According to the Sutherland Tables – a recognised independent source of data on comparative UK domestic heating prices – oil continues to trump competitor fuels on price.
The cost of heating an average three-bedroom home in Britain with oil is now just £793 per year, coming in at 24 per cent less expensive than mains gas, the second cheapest option at £1038 per annum. Oil is also currently 48.7 per cent cheaper then LPG and 50 per cent cheaper than electric storage heaters to heat the same average home.
Importantly, FPS says the huge price difference between oil and the other main heating fuels is partly down to the current low cost of crude oil being straight on to customers.

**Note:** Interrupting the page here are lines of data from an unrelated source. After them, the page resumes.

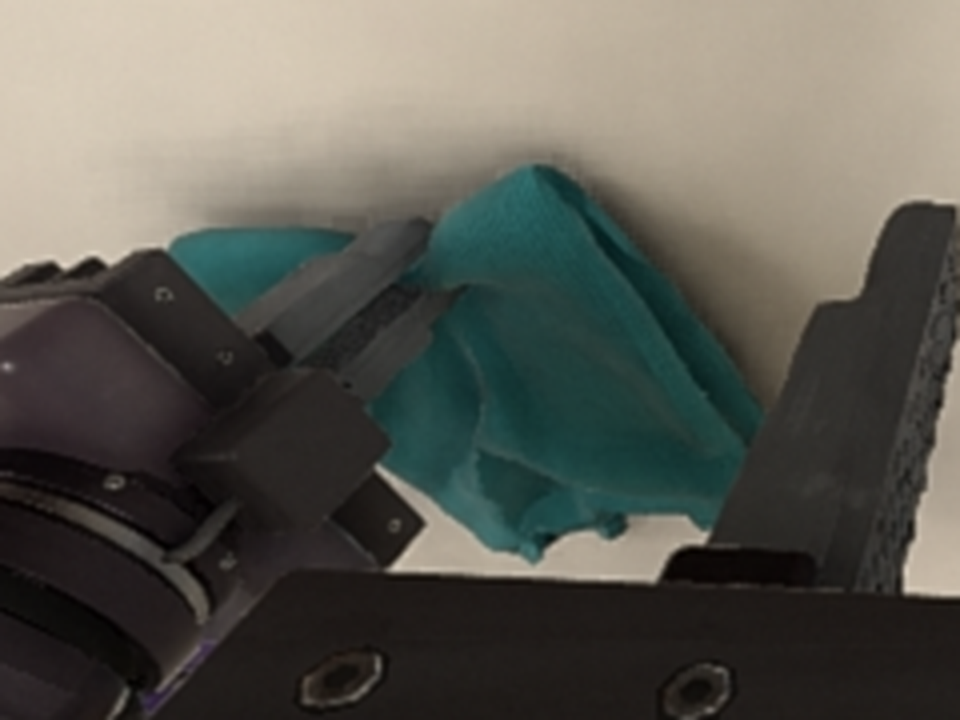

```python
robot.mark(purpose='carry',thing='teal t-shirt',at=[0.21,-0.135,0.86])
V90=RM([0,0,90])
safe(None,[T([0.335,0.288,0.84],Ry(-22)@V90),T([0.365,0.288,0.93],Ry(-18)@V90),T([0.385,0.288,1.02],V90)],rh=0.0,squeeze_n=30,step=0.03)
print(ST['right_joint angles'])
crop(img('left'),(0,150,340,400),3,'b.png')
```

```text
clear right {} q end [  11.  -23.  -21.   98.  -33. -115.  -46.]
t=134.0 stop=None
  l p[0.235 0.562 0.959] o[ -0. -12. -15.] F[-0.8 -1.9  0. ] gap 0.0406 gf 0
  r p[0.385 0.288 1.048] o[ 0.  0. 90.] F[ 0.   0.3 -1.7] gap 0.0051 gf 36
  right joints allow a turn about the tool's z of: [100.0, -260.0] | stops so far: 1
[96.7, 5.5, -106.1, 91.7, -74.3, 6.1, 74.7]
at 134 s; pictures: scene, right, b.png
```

This contrasts with the experience of many consumers on mains gas and electricity with energy secretary Amber Rudd recently stating it was “frustrating that the falls in wholesale gas prices have not been passed on to most households”.
Oftec director general Jeremy Hawksley said "It is pleasing to see the industry is acting responsibly and playing its part in ensuring a fair deal on price for the UK’s 1.4 million oil-using households. Oil consumers have seen the cost of heating their homes fall consistently for the past two years and with prices predicted to remain low for some time to come, the case for sticking with oil, or even switching to oil, is strong”
With this in mind, Oftec continues to urge government to completely rethink the UK’s low carbon heat strategy. Instead of incentivising 100 per cent renewable solutions which aren’t practical or affordable to the majority of people, the focus should be on solutions that are simple, affordable to install and run, and impose limited disruption on the homeowner.
Jeremy Hawksley added: “We are concerned to see the Department for Energy and Climate Change is continuing to back the domestic Renewable Heat Incentive (RHI) which has fallen way short of expectations in terms of delivering renewable installations. Unless radical changes are made to the scheme, it will continue to only benefit the wealthy few”.